St Mary's Church is a grade II* listed plain sandstone building, originally built c.1200 and modified in the 13th, 14th and 16th centuries. Set inside the east wall of the porch is a small, ancient carving of a human figure. A distinct heart outline in the chest proves the identity of Christ. The notion of the sacred heart proliferated in the 13th century. This date is also consistent with the splayed tunic. Pevsner suggested it was Anglo-Danish but the sacred heart excludes this. It represents a time of burgeoning new religious philosophies from the Cistercian leader St Bernard of Clairvaux and the local Saint Godric of Finchale, who was in contact with the Cistercians and active in the Tees Valley. The registers at the church date from 1565.

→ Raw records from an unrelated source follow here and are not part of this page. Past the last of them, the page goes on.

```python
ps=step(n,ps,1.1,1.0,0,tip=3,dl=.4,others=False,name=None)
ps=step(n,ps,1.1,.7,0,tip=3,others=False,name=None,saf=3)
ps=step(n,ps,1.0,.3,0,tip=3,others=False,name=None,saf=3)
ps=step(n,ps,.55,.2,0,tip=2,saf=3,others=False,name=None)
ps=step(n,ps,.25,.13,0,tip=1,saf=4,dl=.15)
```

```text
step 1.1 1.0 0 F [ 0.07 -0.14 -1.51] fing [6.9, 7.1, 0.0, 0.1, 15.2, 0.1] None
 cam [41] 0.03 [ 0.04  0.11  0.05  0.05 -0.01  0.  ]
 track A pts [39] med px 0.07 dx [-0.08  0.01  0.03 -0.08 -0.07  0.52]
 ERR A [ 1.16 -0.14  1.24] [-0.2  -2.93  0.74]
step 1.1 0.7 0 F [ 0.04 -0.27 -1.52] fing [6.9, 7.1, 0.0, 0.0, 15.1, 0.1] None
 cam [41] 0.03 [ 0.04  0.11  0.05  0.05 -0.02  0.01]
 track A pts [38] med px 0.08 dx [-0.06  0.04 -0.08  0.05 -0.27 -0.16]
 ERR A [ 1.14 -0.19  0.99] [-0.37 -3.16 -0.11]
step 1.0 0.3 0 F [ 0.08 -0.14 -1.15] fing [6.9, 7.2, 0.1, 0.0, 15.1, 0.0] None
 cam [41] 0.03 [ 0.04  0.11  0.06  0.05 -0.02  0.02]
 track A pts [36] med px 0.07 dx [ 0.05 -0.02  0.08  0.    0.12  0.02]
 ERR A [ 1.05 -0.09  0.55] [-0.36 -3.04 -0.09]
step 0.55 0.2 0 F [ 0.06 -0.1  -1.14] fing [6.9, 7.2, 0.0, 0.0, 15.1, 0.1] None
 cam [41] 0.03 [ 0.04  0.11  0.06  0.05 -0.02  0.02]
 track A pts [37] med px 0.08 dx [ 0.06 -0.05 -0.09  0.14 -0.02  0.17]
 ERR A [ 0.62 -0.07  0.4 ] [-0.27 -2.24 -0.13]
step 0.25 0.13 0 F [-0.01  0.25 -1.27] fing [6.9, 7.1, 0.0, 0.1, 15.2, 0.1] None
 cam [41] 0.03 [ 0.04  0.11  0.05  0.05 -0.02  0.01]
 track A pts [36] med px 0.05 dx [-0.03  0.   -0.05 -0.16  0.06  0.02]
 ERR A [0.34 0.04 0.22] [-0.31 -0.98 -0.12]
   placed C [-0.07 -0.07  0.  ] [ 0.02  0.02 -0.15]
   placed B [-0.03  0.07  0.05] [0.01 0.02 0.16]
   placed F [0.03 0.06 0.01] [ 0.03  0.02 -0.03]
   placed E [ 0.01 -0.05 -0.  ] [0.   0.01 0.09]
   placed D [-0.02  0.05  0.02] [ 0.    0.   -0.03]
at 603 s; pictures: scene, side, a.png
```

There are the remains of a Victorian era brick and tile works in the village. There used to be a railway station called Eryholme but it was located at Dalton-on-Tees, some 3 km south-west of the village. Passenger services ceased in 1911 but were restarted during the Second World War for personnel serving at the nearby RAF Croft.

The chief activity is farming, the farms forming part of the Neasham estate owned by the Wrightson family. The village was famous for the breeding of shorthorn cattle and a cow sold to the Colling brothers became part of the original stock from which were bred the Durham Ox and Comet.